Она склонилась над постелью, оперлась на изголовье и усадила его так, как он хотел.
— Теперь дай мне пить, — сказал он. — Доктор разрешил мне немножко красного вина, если я захочу. Дай мне четверть стакана вина.
Она тотчас же подала ему стакан, и он выпил его.
— А оно не было отравлено? — спросил он.
Этот вопрос и улыбка, которая его сопровождала, окончательно уничтожили ожесточение Берты. Чувствуя отвращение к Треморелю, она поняла вдруг, что такое угрызения совести, и ужаснулась.

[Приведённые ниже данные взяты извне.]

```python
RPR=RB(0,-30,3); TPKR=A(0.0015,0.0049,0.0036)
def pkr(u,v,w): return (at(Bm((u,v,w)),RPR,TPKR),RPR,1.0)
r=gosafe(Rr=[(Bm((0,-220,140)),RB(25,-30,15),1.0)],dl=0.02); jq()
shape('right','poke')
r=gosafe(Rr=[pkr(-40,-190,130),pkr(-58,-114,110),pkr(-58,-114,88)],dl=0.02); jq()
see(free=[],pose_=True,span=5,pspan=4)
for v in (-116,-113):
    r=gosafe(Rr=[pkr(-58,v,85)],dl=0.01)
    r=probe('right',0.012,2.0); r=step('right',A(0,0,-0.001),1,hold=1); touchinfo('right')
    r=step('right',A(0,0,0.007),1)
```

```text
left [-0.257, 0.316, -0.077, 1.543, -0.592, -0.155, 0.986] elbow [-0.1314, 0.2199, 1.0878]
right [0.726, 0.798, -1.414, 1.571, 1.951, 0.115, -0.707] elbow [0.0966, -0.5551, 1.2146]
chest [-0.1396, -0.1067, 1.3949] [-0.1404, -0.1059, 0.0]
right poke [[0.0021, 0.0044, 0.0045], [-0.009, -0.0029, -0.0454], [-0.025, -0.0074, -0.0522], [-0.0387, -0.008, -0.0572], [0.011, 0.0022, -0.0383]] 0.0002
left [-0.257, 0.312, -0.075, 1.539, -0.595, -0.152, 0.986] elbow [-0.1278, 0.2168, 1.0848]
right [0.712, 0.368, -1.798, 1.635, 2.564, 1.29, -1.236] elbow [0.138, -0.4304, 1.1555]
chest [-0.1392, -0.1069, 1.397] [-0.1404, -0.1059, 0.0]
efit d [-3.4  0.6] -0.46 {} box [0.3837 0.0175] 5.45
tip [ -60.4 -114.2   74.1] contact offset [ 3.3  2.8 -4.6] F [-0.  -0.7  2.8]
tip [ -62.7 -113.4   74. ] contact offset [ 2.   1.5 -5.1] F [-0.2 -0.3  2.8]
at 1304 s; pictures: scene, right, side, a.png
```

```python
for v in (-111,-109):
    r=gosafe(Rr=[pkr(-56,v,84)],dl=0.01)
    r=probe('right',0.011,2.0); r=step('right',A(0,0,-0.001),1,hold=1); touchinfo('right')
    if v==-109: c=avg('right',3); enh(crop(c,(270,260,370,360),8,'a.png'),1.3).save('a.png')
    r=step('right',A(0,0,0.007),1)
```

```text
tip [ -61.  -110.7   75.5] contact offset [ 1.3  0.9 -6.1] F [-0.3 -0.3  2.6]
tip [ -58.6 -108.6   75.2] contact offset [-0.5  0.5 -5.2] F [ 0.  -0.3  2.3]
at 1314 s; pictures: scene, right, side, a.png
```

— Отравлено! — произнесла она с силой. — Нет!
— А тем не менее нужно было бы давать мне яд каждый час, чтобы я поскорее умер.
— Ты! Умер! Нет, Клеман! Я хочу, чтобы ты жил, чтобы я могла искупить свою вину. Я бесчестна, я совершила тяжкое преступление, но ты добр. Ты будешь жить. Я уже недостойна быть твоей женой, я буду твоей рабой, я буду любить тебя, буду униженно, на коленях исполнять каждое твое желание, буду прислугой у твоих любовниц, если они у тебя есть, и, быть может, настанет день, через десять, через двадцать лет, когда моя вина будет искуплена и ты меня простишь.
В своем смертельном испуге Гектор едва мог выносить эту сцену. Но по жестам Берты, по тону ее голоса, особенно при последних словах, он почувствовал, что и для него блеснул луч надежды, и стал верить в то, что, быть может, еще не настал конец всему, все будет позабыто и Соврези простит. И он приподнялся с места и заговорил:
— Да, да, умоляю вас!..
Глаза Соврези вспыхнули огнем. Гнев придал силу его голосу.
— Умоляете! — воскликнул он. — Просите пощады!.. А имели ли вы жалость ко мне, когда уже целый год играли моим счастьем, когда вот уже пятнадцать дней в каждое мое питье подливаете яд? Пощадить вас! Дурачье! Для чего же тогда я скрывал ваше преступление, позволял вам спокойно отравлять меня и сбивал с толку врачей? Я действовал так исключительно с целью подготовить для вас тяжкую сцену прощания и под конец приберечь для вас свое благословение. Вы еще узнаете меня.
Берта рыдала. Она хотела взять мужа за руку, но он грубо отмахнулся от нее.
— Довольно уже лжи! — воскликнул он. — Довольно вероломства! Я ненавижу вас!..
Выражение его лица в эту минуту было ужасно.
— Вот уже скоро два месяца, — продолжал он, — как я знаю всю правду. Ах, чего только стоило мне молчать! Я готов был умереть, но одна мысль удерживала меня: я хотел мстить. Я искал наказание для вас, соответствующее обиде. Но я не нашел его, нет. Я не мог его найти, потому что вы начали травить меня. Но в тот самый день, когда я почувствовал яд, я уловил вдруг в душе содрогание радости: я нашел средство отомстить.
Все возраставший ужас наконец окончательно овладел Бертой и Треморелем.
— Зачем вам понадобилась моя смерть? — продолжал Соврези. — Для того чтобы быть свободными, жениться? Ну что ж! Этого-то я и хочу. Граф Треморель будет вторым мужем вдовы Соврези.
— Никогда! — воскликнула Берта. — Ни за что на свете! Это раб, трус, это жалкое ничтожество!
— Никогда! — точно эхо, повторил Треморель.
— Но так будет, потому что я этого хочу. Не беспокойтесь, мной уже приняты меры предосторожности, и вы не улизнете от меня. Так выслушайте же меня: как только я узнал об отравлении, то стал записывать нашу историю самым подробным образом. Даже больше: я день за днем, час за часом вел самый подробный дневник моего отравления. Наконец, я сберег тот яд, который вы мне давали… Да, я собрал его и могу вам сказать как. Всякий раз, как Берта давала мне это подозрительное питье, я сберегал во рту его глоток и бережно сливал потом в бутылку, которую хранил у себя под подушкой.